La ex ministra de Seguridad espera que las autoridades de Diputados envíen la reforma laboral inmediatamente después de su votación para que, de esta forma, tenga tiempo para convocar a las comisiones correspondientes para el viernes, lograr el dictamen y después llamar a sesión para la semana que viene. Recién cuando se apruebe ahí, el texto se convertirá en ley.
Conflicto con los gremios y cierre de FATE
Por otra parte, la discusión en el Cogreso se da en medio de fuertes cruces entre los principales representantes del Gobierno, los sindicatos y algunos empresarios que rechazan la iniciativa.
Un día antes de la sesión de este jueves, sucedieron dos hechos relevantes: la CGT confirmó en conferencia de prensa el paro de 24 horas y la histórica empresa de neumáticos FATE anunció el cierre definitivo de la planta y el despido de sus más de 200 empleados.
La central obrera hizo un “llamado a la reflexión” a los diputados para que tengan “responsabilidad política” y no apoyen el proyecto oficial, con el fin de “representar a los trabajadores, que también los votaron”.
Como consecuencia de esta medida de fuerza, durante toda la jornada no habrá servicios en la mayoría de las actividades, incluidos los bancos, la recolección de residuos, trenes, subtes y personal aeronáutico.
Además, el cese también alcanzará a los colectivos urbanos, a pesar de que la Secretaría de Trabajo del Ministerio de Capital Humano, había dictado la semana pasada la conciliación obligatoria por un conflicto en el interior del país.
“La Unión Tranviarios Automotor (UTA) informa a sus afiliados, trabajadores del transporte y a la sociedad en su conjunto que ha resuelto adherir al paro general convocado, en defensa de los derechos laborales, cercenados por la pretendida reforma laboral”, aclaró mediante un comunicado el gremio, ante la presión de los líderes de la CGT para que se hiciera pública esta decisión.
En el Gobierno advirtieron a este medio que, si no cumple con la conciliación obligatoria, la UTA podría perder la personería, al igual que ocurre con los ferroviarios de La Fraternidad, que se encuentran en una posición similar.
Las empresas del sector, hasta último momento, esperaban que el sindicato diera marcha atrás y no se sumara a la protesta, considerando que “varios delegados les habían dicho eso a sus directivos”.
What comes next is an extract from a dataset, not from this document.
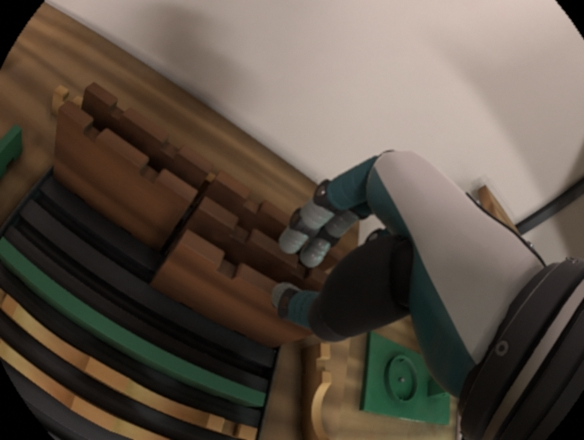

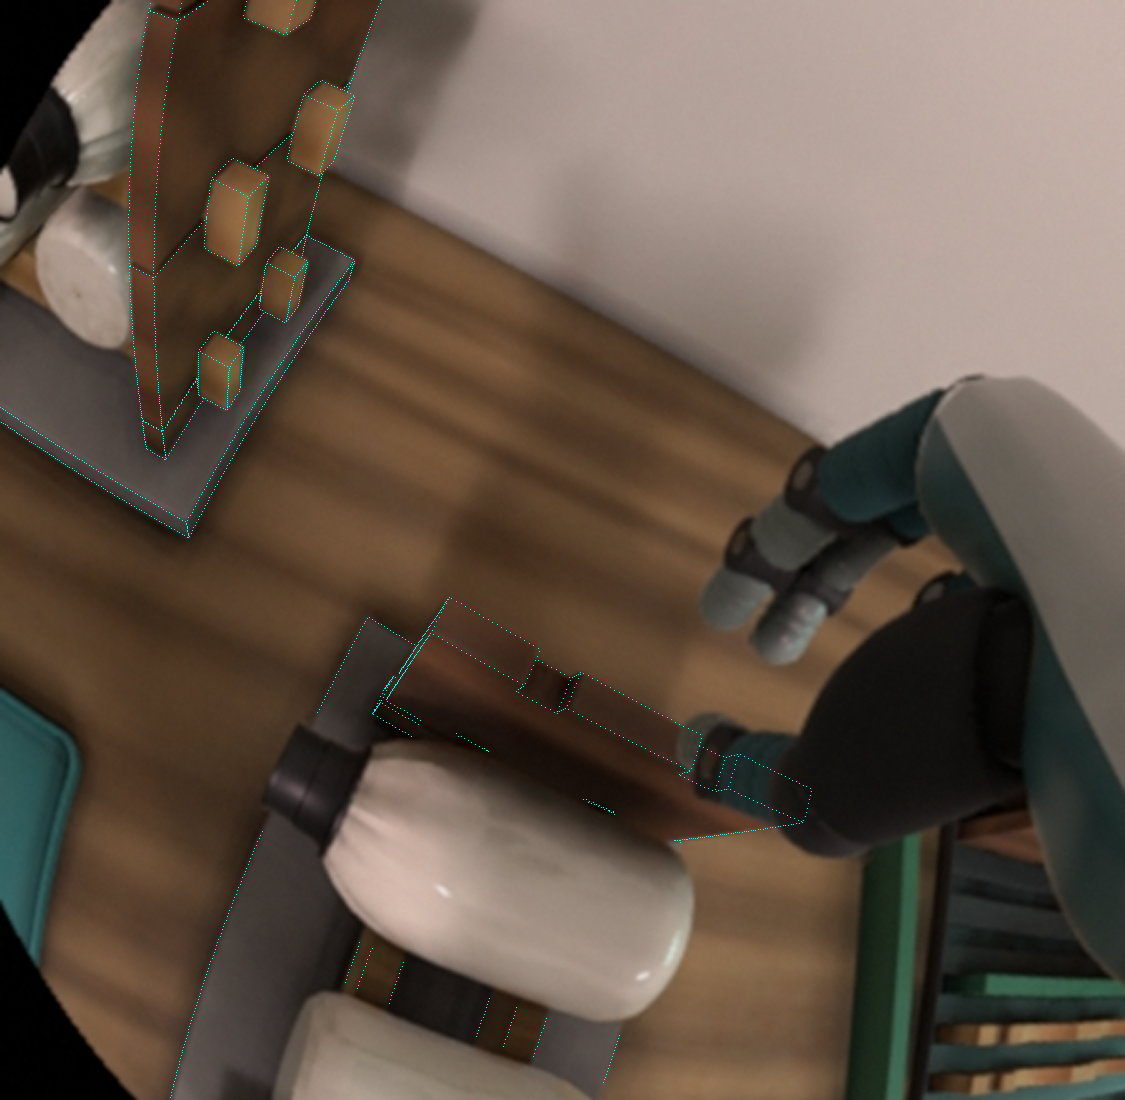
“Nosotros ya les avisamos formalmente a los choferes que este jueves van a estar todas las unidades listas y a disposición para que los recorridos se hagan con total normalidad, pero si no aparecen los conductores no podemos hacer nada. Lo que nos preocupa es que por esto el Gobierno nos terminen multando”, señaló a este medio un integrante de una de las principales cámaras empresarias de colectivos urbanos.
En cuanto al cierre de la planta de FATE, fue el propio presidente Javier Milei el que insinuó, a través de un posteo que hizo en las redes sociales, que se anunció el miércoles para generar ruido durante la discusión de la reforma laboral.
“¿Conspiranoico yo? Fin», escribió el mandatario nacional, en un mensaje que aparentemente estaba dirigido a Javier Madanes Quintanilla, dueño de la compañía fabricante de neumáticos, quien se mostraba crítico de la gestión libertaria.
En este sentido, en el Poder Ejecutivo señalaban que desde 2019 la firma afrontaba un plan preventivo de crisis y que desde hace meses tenía riesgo de cerrar, pero “justo lo vienen a anunciar ahora”.
En X, algunos referentes libertarios consideraron que la decisión de Madanes Quintanilla tuvo que ver con el hecho de que es también propietario de Aluar, una de las compañías más importantes en la venta de aluminio, producto que no formó parte del acuerdo comercial con Estados Unidos.
En este contexto complejo se votará este jueves en la Cámara de Diputados la reforma laboral, durante una sesión que podría durar más de 15 horas, según estiman en la Casa Rosada.
Si es aprobada, debido a sus modificaciones, deberá volver al Senado. El oficialismo quiere convertirla en ley antes de la finalización de las sesiones extraordinarias.